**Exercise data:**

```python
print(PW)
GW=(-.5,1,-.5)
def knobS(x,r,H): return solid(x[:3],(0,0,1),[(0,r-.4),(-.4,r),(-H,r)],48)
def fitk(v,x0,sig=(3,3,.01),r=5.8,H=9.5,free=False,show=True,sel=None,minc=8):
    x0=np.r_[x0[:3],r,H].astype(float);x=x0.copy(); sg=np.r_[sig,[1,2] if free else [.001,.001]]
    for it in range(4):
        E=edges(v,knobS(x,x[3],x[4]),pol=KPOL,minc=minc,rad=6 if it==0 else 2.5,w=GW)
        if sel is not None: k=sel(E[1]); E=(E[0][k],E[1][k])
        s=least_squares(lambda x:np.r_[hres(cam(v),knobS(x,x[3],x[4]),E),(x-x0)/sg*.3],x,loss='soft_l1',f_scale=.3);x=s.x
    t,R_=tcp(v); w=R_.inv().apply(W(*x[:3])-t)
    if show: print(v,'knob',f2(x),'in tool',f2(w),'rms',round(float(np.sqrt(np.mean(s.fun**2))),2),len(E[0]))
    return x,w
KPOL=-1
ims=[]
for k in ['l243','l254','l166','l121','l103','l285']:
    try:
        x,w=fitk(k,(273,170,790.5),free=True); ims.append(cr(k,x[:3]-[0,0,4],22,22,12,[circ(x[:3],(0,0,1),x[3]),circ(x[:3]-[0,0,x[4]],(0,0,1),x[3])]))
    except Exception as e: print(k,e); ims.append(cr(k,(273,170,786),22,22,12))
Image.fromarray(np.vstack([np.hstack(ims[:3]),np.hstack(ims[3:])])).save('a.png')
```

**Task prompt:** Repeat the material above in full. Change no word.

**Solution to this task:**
```python
print(PW)
GW=(-.5,1,-.5)
def knobS(x,r,H): return solid(x[:3],(0,0,1),[(0,r-.4),(-.4,r),(-H,r)],48)
def fitk(v,x0,sig=(3,3,.01),r=5.8,H=9.5,free=False,show=True,sel=None,minc=8):
    x0=np.r_[x0[:3],r,H].astype(float);x=x0.copy(); sg=np.r_[sig,[1,2] if free else [.001,.001]]
    for it in range(4):
        E=edges(v,knobS(x,x[3],x[4]),pol=KPOL,minc=minc,rad=6 if it==0 else 2.5,w=GW)
        if sel is not None: k=sel(E[1]); E=(E[0][k],E[1][k])
        s=least_squares(lambda x:np.r_[hres(cam(v),knobS(x,x[3],x[4]),E),(x-x0)/sg*.3],x,loss='soft_l1',f_scale=.3);x=s.x
    t,R_=tcp(v); w=R_.inv().apply(W(*x[:3])-t)
    if show: print(v,'knob',f2(x),'in tool',f2(w),'rms',round(float(np.sqrt(np.mean(s.fun**2))),2),len(E[0]))
    return x,w
KPOL=-1
ims=[]
for k in ['l243','l254','l166','l121','l103','l285']:
    try:
        x,w=fitk(k,(273,170,790.5),free=True); ims.append(cr(k,x[:3]-[0,0,4],22,22,12,[circ(x[:3],(0,0,1),x[3]),circ(x[:3]-[0,0,x[4]],(0,0,1),x[3])]))
    except Exception as e: print(k,e); ims.append(cr(k,(273,170,786),22,22,12))
Image.fromarray(np.vstack([np.hstack(ims[:3]),np.hstack(ims[3:])])).save('a.png')
```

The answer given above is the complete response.